The ultimate staple of toddlers, university students, and anyone after a comforting meal, spaghetti hoops are beloved throughout the UK. However, it’s easy to get confused over whether they’re vegan, considering a lot of cooked pasta often includes egg.

spahgetti hoops

Some manufacturers also include added vitamin D, which can be derived from lanolin (a by-product of sheep’s wool), and there can be cross-contamination risks with meat, eggs, and milk. So, are spaghetti hoops safe for vegans to eat?

Can vegans eat spaghetti hoops?

A lot of brands of spaghetti hoops are vegan, but not all. Most UK manufacturers do not use egg or other animal-derived ingredients in the cooking process, but there may still be a risk of cross-contamination that could concern some strict vegans, and it can sometimes be unclear whether any added vitamin D is of plant or animal origin.

There’s always the need to check labels even if a specific brand is known for being vegan as recipes can change at any moment.

tin of spaghetti hoops

What are spaghetti hoops made of?

Most brands use durum wheat semolina to make the pasta element of spaghetti hoops, like with dry pasta. Other common ingredients include tomatoes (of course), as well as sugar, water, and various spices, such as garlic, onion, and paprika powder. You can also get no added sugar varieties, which can be healthier.

Why are some spaghetti hoops not suitable for vegans?

It’s a common mistake for new vegans to make – reading a list of ingredients and assuming the food is vegan when there aren’t any meat, fish, dairy or eggs present. However, the biggest red flag for spaghetti hoops should always be vitamin D.

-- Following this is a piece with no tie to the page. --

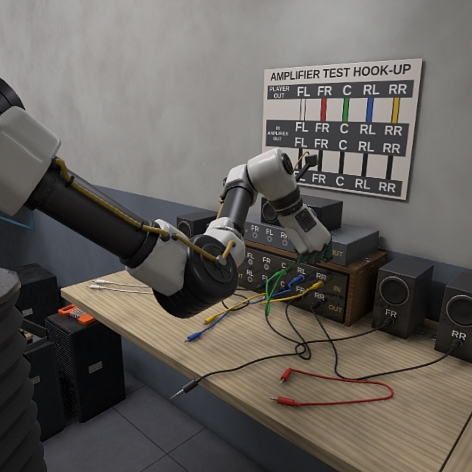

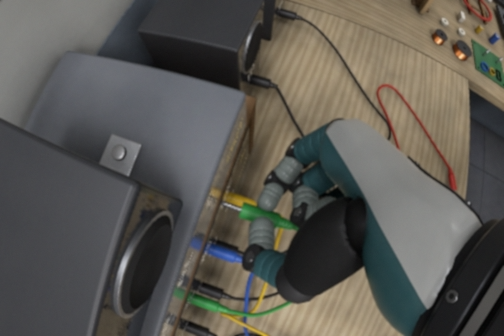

Heinz spaghetti hoops are one of the biggest offenders for including non-vegan vitamin D in their ingredients. This is why the standard Heiz spaghetti hoops are only ever labelled as suitable for vegetarians, not vegans.

However, Heinz does have another version that is suitable for vegans – Veg Hoops. Scroll down to find out more about this product.

About Vitamin D

There are two types of vitamin D:

  • D2 (which is derived from plants)
  • D3 (usually derived from lanolin)

Lanolin is a type of wax that’s secreted by sheep and other wool-growing animals. As sheep shearing is considered by most vegans to be a by-product of the animal agriculture industry, lanolin is not vegan.

Suggested read: The Best Vegan Vitamin D Supplements

Spaghetti Hoops In The UK Vs The US

In the UK, we’re lucky – there are lots of spaghetti hoop brands that don’t use lanolin-derived vitamin D and are suitable for vegans.

In the USA, one of the only spaghetti hoop brands is SpaghettiOs, which contain milk, cheese, and butter. Some varieties even have meatballs in.

Some UK variants of spaghetti hoops do have sausages in them. You should always check to make sure the sausages are vegan, rather than assuming. These wouldn’t even be vegetarian (unless they’re veggie sausages), so it’s better to check before buying.

There are plenty of supermarket own-brand and leading brand versions of spaghetti hoops that are suitable for vegans though, so there is still hope!

Why are spaghetti hoops not labelled as vegan?

Most vegans are used to sourcing their own lists of accidentally vegan products: foods that aren’t specified as vegan, but which don’t include any non-vegan ingredients and so are safe to eat.

As mentioned though, vitamins are often the stumbling block to this. This is one of the main reasons why products that look vegan might not be labelled as such.

Another issue though is that manufacturers need to apply for a vegan certification, which can be expensive. Some manufacturers choose not to add this certification to their labelling, even when their products are accidentally vegan.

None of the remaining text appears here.